"Penyebab Terbesar Penularan HIV/Aids di DIY Karena Faktor Seks Bebas" Begitulah judul berita di jogja.tribunnews.com (21/3-2019).
Sejak awal epidemi HIV/AIDS di Indonesia jargon 'seks bebas' jadi bahan orasi (moral) yang selalu dikait-kaitkan dengan penularan HIV/AIDS. Padahal, jargon ini ngawur bin ngaco karena merupakan terjemanan bebas dari 'free sex' yang justru tidak terdapat dalam kosa kata Bahasa Inggris yang baku. Cobalah cari di kamus-kamus Bahasa Inggris, tidak ada laman (entry) free sex.
[Baca juga: 'Seks Bebas' Jargon Moral yang Menyesatkan dan Menyudutkan Remaja dan 'Seks Bebas' Jargon yang Bebas Stigma Sebagai Pembenaran Berzina dan Melacur]
Kalau yang dimaksud 'seks bebas' dalam (judul) berita itu adalah berzina atau melacur, maka pernyataan tsb. tidak benar karena risiko penularan HIV/AIDS melalui hubungan seksual bukan karena sifat hubungan seksual (seks bebas), tapi karena kondisi pada saat terjadi hubungan seksual (salah satu mengidap HIV/AIDS dan laki-laki tidak memakai kondom).
Sedangkan melakukan hubungan seksual dengan pekerja seks komersial (PSK) tanpa kondom adalah perilaku berisiko tinggi tertular HIV/AIDS karena PSK adalah orang yang perilaku seksualnya berisiko tertular HIV karena melakukn hubungan seksual dengan laki-laki yang berganti-ganti dengan kondisi laki-laki tidak pakai kondom.
Sekretaris KPA DIY, Riswanto, mengatakan: "Dibandingkan dengan tahun lalu, kenaikan pengidap penyakit ini (melalui hubungan seksual-pen.) mencapai 200 hingga 300. Kalau naik pasti naik terus."

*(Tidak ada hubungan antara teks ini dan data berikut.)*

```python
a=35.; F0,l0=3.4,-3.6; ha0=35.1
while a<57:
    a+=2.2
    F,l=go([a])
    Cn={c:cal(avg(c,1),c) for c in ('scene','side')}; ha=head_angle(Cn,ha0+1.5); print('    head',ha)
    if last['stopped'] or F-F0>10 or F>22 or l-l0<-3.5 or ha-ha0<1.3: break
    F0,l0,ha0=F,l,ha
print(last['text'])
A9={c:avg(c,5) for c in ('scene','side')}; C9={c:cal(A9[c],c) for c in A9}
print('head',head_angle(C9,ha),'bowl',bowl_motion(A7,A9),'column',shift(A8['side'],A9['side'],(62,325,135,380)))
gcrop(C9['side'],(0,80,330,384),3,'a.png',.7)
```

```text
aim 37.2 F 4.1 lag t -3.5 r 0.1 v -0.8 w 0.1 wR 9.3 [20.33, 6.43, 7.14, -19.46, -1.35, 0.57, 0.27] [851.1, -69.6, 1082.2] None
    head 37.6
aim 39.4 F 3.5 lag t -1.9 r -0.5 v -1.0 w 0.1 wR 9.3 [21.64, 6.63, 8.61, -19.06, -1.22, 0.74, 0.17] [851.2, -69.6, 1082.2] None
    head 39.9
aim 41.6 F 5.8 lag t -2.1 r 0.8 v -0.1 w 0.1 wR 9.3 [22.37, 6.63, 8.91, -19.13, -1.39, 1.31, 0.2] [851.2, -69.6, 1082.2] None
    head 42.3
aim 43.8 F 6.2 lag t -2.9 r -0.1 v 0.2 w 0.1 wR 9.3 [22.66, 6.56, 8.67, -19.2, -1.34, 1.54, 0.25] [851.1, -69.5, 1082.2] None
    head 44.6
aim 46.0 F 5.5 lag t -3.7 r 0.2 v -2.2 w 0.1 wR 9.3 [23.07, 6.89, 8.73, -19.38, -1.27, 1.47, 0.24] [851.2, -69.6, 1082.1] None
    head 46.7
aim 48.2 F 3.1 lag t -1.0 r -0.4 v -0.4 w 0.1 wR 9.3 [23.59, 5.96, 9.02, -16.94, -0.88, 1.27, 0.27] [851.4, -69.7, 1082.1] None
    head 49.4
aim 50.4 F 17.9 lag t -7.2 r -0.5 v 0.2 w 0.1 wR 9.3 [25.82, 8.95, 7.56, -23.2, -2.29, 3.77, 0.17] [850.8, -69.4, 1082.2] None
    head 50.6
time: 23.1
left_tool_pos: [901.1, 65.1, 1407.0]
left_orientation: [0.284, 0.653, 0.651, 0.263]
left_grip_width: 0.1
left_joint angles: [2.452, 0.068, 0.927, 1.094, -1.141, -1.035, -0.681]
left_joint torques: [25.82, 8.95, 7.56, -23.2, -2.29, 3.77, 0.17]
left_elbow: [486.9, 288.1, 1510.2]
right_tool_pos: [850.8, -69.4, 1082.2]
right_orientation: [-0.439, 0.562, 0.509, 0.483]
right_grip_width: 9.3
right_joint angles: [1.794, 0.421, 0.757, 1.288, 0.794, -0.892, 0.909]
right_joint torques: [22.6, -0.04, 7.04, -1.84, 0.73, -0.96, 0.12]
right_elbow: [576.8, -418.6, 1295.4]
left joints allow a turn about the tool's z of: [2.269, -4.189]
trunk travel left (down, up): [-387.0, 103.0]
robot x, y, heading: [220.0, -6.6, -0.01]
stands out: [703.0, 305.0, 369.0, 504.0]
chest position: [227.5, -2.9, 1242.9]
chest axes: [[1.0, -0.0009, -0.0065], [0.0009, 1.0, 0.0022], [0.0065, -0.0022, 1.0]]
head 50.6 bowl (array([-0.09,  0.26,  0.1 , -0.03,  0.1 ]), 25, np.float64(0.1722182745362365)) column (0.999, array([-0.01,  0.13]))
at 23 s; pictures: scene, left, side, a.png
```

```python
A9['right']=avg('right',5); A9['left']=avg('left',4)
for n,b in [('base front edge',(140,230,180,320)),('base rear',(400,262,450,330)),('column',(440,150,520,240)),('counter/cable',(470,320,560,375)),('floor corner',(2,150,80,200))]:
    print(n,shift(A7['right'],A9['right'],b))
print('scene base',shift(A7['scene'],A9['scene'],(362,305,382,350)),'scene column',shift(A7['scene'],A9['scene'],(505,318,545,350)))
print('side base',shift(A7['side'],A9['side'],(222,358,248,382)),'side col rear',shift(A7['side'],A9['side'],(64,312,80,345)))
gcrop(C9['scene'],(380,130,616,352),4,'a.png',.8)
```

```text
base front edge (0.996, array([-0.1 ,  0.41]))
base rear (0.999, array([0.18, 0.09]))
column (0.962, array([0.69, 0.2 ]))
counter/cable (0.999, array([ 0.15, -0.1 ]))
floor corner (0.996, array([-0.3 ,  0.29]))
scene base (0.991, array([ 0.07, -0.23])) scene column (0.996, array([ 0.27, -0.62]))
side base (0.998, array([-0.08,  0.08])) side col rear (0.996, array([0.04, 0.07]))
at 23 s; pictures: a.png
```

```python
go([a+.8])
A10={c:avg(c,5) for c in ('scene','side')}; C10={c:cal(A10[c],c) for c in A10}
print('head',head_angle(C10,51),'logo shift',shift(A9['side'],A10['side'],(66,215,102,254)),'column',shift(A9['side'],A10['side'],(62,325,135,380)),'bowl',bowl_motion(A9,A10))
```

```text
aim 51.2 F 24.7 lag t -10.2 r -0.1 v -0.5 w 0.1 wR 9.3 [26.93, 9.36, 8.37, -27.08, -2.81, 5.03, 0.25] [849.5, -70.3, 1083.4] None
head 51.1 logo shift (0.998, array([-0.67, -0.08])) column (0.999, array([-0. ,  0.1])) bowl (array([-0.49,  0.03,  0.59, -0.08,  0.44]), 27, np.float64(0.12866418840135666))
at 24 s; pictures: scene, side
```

Laporan Ditjen P2P, Kemenkes RI, tanggal 21 Desember 2018, disebutkan jumlah kumulatif kasus HIV/AIDS di DI Yogyakarta 6.790 yang terdiri atas 5.351 HIV dan 1.439 AIDS.
Adalah hal yang realistis hubungan seksual sebagai faktor risiko terbanyak dalam kasus penularan HIV/AIDS di DI Yogyakarta, bahkan di seluruh dunia, karena setiap hari banyak yang melakukannya dan frekuensinya pun sering. Sedangkan faktor risiko lain, seperti transfusi darah, kecil karena sedikit yang melakukan transfusi dan darah yang ditransfusikan sudah diskirining (HIV) oleh PMI.
Disebutkan dalam berita bahwa prostitusi marak di wilayah DI Yogyakarta. Celakanya, prostitusi itu terjadi di sembarang tempat dan sambarang waktu dengan berbagai macam modus, bahkan memakai media sosial.
Kondisi itu menghadapi persoalan besar karena tidak bisa dilakukan intervensi yaitu memaksa laki-laki memakai kondom setiap kali melakukan hubungan seksual dengan PSK. Ini terjadi karena transaksi seks sebagai bentuk pelacuran tidak dilokalisir.